What's This Blog About?

Pacific Grove is nearly an island - it is in the minds of people who live here - "surrounded" on two sides by the blue cold ocean. In a town that's half water and half land, we're in a specific groove where we love nature but also love to leave and see what the rest of the world is doing. Welcome along!

Thursday, August 5, 2010

Pacific Grove: Nothing's Changed In Spite Of Many Changes


There was at one time a very large salt-water pool in Pacific Grove at Lover's Point.  Now it's a volleyball court.  There were lots of people who used the plunge, as it was called, probably even on invigoratingly cool days like today.  The shore inlet is tranquil and quiet, safe for everyone.  Back in the early 1900s, someone examined the natural curve of the shoreline and decided it needed improvement, lit some dynamite and blew the smithereens out of it.  That was nearly the only noise ever to affect the sensibilities of the town, other than church bells on Sundays.  Even the blast itself was for the good of all, wasn't it?  I should think so.  

We have had our pranksters, as most towns do, but we have always recovered from them and remain to this day God fearing and law abiding.  One gentleman brought in a small herd of buffalo to amuse himself and drove it right through town.  It ended up at Lovers Point, and the wooly beasts ran all over, back and forth, trying to elude capture.  They even swam out into the water, around and back until they were corralled.  

Another fellow years later got himself up onto the highest part of the Holman's Building and decided to sit on the flagpole for as long as he could, trying to set a record.  It was a popular thing back in the day to roller skate around flagpoles on tall buildings.  The problem for him was, other than a lack of toilet facilities on the pole, Scotch Bakery was down there right across Lighthouse Avenue from him.  I'll bet he could smell the fresh doughnuts every morning.  He eventually got down, and now even Scotch's is gone.   

Gone, too, is the large livery stable that stood between Fountain and Grand Avenues on Pine Avenue, not too far from where I sit here writing.  There, a citizen could stable their team of horses or rent one for the day to ride out to the sand dunes.  Of course, the little train that ran every day could take you to Asilomar, too, and you could lie about with your picnic and your sweetheart by the lake over there.  

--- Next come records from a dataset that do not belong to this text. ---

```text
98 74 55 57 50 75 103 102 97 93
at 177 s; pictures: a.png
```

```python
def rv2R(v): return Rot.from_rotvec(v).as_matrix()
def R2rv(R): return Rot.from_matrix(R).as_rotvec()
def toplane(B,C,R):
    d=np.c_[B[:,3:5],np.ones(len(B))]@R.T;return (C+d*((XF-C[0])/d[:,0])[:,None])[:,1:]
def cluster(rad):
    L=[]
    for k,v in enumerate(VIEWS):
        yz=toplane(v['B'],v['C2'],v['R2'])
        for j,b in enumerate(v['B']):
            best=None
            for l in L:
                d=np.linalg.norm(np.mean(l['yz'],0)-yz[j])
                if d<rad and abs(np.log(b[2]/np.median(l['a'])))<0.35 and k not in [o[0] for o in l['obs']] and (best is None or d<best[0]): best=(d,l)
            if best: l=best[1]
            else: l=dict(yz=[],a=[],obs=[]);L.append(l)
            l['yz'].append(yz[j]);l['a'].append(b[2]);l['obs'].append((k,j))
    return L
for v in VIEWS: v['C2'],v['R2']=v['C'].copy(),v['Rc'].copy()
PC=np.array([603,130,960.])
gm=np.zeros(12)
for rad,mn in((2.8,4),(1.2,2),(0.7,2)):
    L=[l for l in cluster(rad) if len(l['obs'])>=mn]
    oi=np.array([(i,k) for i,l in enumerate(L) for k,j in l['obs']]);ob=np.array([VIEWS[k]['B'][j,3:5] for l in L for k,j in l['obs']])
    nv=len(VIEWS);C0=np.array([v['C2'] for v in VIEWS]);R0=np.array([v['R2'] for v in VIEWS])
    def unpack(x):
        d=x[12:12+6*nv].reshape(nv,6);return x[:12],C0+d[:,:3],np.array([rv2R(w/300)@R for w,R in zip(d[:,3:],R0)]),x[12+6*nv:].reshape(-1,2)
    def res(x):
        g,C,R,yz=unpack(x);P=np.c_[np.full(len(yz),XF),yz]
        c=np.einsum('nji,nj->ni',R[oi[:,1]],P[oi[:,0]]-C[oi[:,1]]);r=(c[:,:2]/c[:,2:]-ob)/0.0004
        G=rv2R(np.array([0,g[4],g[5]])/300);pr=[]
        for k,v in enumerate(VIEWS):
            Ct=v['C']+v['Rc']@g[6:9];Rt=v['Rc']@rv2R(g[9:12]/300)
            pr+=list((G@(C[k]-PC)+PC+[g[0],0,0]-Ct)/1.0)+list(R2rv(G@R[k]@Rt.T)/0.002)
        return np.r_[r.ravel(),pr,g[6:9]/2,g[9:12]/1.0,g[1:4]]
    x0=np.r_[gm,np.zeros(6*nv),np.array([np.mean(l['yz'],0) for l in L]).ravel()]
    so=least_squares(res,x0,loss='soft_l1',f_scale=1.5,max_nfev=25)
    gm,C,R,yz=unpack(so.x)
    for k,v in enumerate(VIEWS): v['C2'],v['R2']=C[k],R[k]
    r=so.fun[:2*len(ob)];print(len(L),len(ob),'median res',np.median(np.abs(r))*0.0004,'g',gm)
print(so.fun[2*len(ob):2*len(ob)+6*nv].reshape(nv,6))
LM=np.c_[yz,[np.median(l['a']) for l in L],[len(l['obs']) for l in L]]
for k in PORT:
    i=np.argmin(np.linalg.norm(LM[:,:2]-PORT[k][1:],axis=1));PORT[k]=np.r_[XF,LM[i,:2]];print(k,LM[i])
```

That's all gone now, but the town is still just exactly the same.  The land and weather shape events here, always have, just like every place shapes its people.  They say you could take every last person out of France, repopulate it with new people, and they'd all be the same as they are now.  Pacific Grove's seagulls screaming, doves cooing, waves rumbling at the shore and, of course, wind rushing across the point of the bay make us exactly who we are.  Top it all off with dripping cold fog in the summer and there's no place quite like it.